Mais comme les ressentis apparaissent hors de mon contrôle, avant tout concept même celui de l'identification de l’objet perçu, que je dois apprendre à reconnaître l’instant de sa naissance qui m’échappe en temps normal, que je dois me déconditionner pour qu’une chose habituellement agréable puisse devenir désagréable ou l’inverse, alors, c’est encore quelque chose dont on peut dire : “Je ne suis pas cela, cela n’est pas moi, et cela n’est pas à moi”.


Le 5ème agrégat : Les consciences ou les actes de conscience

Ce concept est un peu plus difficile à saisir car il ne correspond pas du tout aux différentes significations occidentales du mot “conscience”. Faites l’expérience autour de vous, demandez ce qu’est la conscience et vous entendrez que personne ne peut vous définir la conscience et que vous obtiendrez beaucoup de versions différentes… et en général des définitions pas ou peu claires en plus.

Dans le bouddhisme, une conscience n’est créée, générée que quand il y a un contact, c’est à dire un lien entre un objet à percevoir, un organe sensoriel et un sens opérationnel. Une conscience ou acte de conscience peut donc être soit visuelle, soit olfactive, soit pensante puisque la pensée est le 6ème sens bouddhiste, etc.

  • Quand il y a contact, il y a mise en relation d’un sujet (une forme le 1er agrégat) et d’un objet, avec la faculté sensorielle (toujours celle du 1er agrégat). Cela génère la sensation (2ème agrégat)

  • Cette sensation quand elle est perçue est un acte de conscience (5ème agrégat). L'acte de conscience crée la dualité sujet objet c'est à dire la conception d’un moi face au monde. Ce qui entraîne un ressenti (ceci m’est agréable / désagréable).

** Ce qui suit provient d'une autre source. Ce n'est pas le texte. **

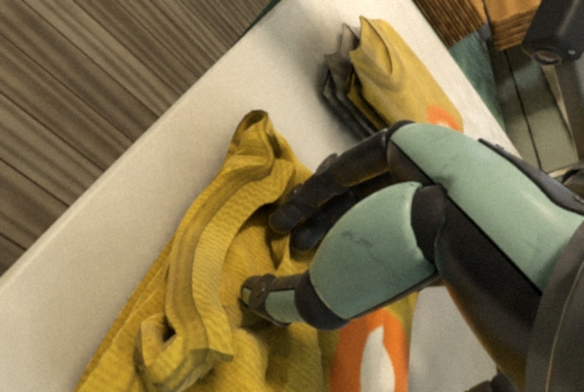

  • La forme (le corps, 1er agrégat) ), la sensation (2ème agrégat) , l'objet (1er agrégat) et l'acte de conscience (5ème agrégat) sont intrinsèquement liés : pour qu’il y ait sensation, il faut qu’il y ait l'acte de conscience mais il n'est pas possible sans objet des sens & faculté sensorielle.

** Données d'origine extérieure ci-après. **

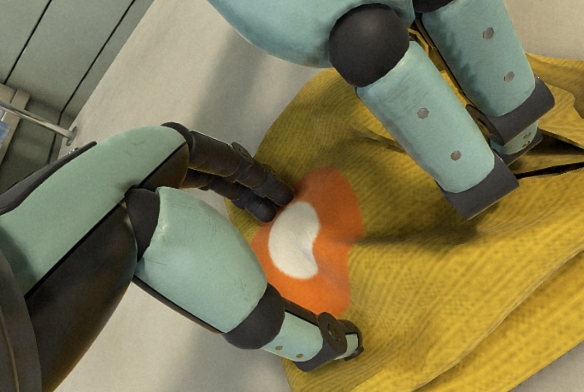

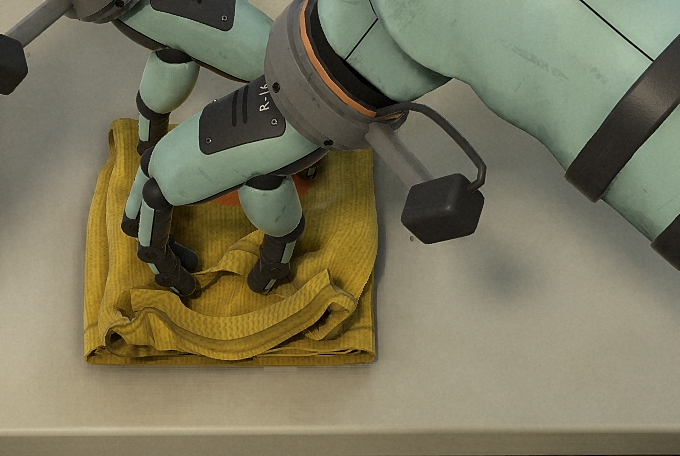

L'acte de conscience est instantané

Le bouddhisme postule deux choses :

  • un temps « atomiste », c’est à dire un temps fait d’instants insécables.

  • tout phénomène n’existe qu’un seul et unique instant

Il est intéressant de voir que ces axiomes vieux de 2500 ans sont repris par les physiciens d'aujourd'hui :

"Et comme pour la matière, il existe en quelque sorte, des particules élémentaires de temps...

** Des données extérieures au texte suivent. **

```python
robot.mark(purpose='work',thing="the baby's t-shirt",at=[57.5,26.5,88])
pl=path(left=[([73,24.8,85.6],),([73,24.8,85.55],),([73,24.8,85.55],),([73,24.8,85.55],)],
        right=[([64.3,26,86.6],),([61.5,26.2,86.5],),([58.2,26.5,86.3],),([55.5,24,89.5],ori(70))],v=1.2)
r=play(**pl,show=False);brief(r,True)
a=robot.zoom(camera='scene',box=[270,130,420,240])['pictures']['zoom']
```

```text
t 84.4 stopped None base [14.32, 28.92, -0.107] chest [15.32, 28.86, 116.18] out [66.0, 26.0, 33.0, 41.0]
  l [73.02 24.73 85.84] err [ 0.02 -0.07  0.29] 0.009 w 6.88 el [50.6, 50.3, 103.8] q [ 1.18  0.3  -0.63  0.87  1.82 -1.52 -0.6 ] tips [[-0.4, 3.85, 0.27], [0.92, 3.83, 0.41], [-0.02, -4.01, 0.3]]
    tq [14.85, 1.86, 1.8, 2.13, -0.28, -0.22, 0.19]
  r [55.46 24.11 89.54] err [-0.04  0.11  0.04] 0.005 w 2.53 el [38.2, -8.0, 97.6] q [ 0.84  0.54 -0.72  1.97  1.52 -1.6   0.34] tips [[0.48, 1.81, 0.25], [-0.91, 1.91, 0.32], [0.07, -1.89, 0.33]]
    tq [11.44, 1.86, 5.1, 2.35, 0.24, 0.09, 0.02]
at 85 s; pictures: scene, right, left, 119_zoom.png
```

C'est là mon domaine de travail, celui de la gravité quantique. Nous cherchons encore à comprendre la nature quantique du temps. Nous pensons que le champ gravitationnel n'échappe pas aux propriétés des atomes, que comme la matière, il n'est pas continu mais formé de « grains », de quantas et qu'il l'existe un intervalle minimal, une sorte de particule élémentaire du temps impossible à diviser. Nous avons une idée assez précise de sa valeur..."

Carlo Rovelli – L’Ordre du Temps - 2018



En conséquence, la conscience sensorielle n’a qu’un aspect à la fois, même si l’on croit qu’elle peut en avoir plusieurs en même temps. Les apparitions et disparitions des actes de conscience sont si rapides que l’on n’a pas le temps de percevoir le changement. En temps normal on pense qu'il existe UNE CONSCIENCE et qu'elle est continue. Mais il n'y a que des actes de conscience discrets dans un flot successif.

LA CONSCIENCE est une notion conceptuelle qui n'a pas de nature propre. Il n’y a pas de conscience latente en attente d’être sollicitée par un des 6 sens. Créée à chaque contact, la conscience est donc conditionnée et a donc les 3 caractéristiques : impermanente, sans soi et insatisfaisante.